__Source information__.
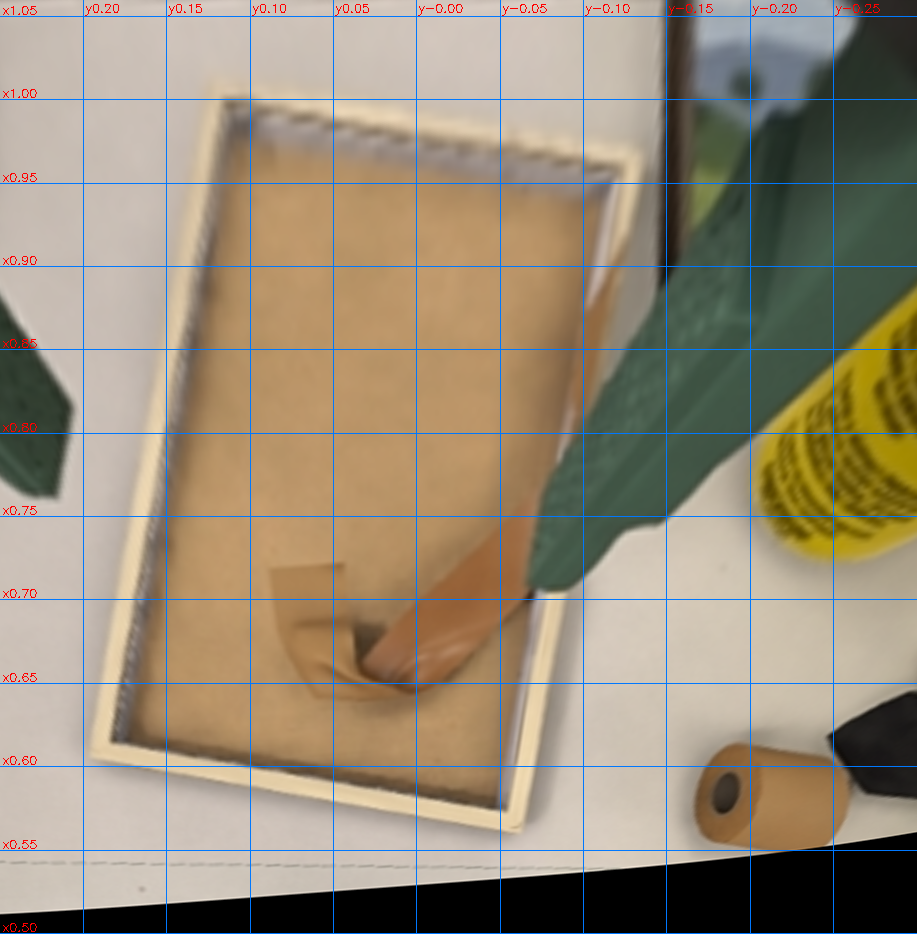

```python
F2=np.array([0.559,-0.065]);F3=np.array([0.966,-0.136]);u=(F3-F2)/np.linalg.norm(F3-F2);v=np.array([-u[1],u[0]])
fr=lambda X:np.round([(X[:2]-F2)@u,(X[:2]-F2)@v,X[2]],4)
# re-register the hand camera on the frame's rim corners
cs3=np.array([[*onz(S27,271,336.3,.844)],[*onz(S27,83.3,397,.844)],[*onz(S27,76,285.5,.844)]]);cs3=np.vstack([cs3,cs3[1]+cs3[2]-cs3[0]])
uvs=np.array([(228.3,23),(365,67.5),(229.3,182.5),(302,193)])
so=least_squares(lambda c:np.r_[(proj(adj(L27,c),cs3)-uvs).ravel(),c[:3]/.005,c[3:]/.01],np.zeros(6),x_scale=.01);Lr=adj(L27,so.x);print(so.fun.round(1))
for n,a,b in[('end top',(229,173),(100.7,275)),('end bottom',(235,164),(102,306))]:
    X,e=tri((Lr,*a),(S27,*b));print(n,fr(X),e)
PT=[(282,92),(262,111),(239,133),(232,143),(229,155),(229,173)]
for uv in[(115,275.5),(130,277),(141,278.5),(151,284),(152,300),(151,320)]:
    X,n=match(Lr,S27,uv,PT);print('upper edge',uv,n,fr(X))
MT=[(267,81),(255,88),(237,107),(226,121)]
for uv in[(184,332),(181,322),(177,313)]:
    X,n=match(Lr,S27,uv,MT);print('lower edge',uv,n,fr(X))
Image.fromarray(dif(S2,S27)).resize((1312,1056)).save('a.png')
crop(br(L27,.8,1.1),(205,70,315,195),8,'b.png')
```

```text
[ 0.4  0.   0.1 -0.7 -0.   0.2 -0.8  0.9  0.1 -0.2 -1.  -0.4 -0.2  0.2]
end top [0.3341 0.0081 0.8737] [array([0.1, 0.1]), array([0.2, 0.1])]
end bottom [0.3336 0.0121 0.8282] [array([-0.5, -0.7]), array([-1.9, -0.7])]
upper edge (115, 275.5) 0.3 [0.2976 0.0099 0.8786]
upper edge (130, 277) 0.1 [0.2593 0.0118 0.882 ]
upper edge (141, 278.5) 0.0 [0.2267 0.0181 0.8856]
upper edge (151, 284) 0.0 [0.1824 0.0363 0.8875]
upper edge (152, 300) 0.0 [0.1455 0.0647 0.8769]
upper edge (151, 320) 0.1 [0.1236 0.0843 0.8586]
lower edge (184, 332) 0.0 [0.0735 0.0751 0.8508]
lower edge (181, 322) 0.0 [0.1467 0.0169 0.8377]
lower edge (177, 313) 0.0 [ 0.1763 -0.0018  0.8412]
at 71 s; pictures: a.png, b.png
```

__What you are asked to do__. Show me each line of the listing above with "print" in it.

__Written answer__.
so=least_squares(lambda c:np.r_[(proj(adj(L27,c),cs3)-uvs).ravel(),c[:3]/.005,c[3:]/.01],np.zeros(6),x_scale=.01);Lr=adj(L27,so.x);print(so.fun.round(1))
    X,e=tri((Lr,*a),(S27,*b));print(n,fr(X),e)
    X,n=match(Lr,S27,uv,PT);print('upper edge',uv,n,fr(X))
    X,n=match(Lr,S27,uv,MT);print('lower edge',uv,n,fr(X))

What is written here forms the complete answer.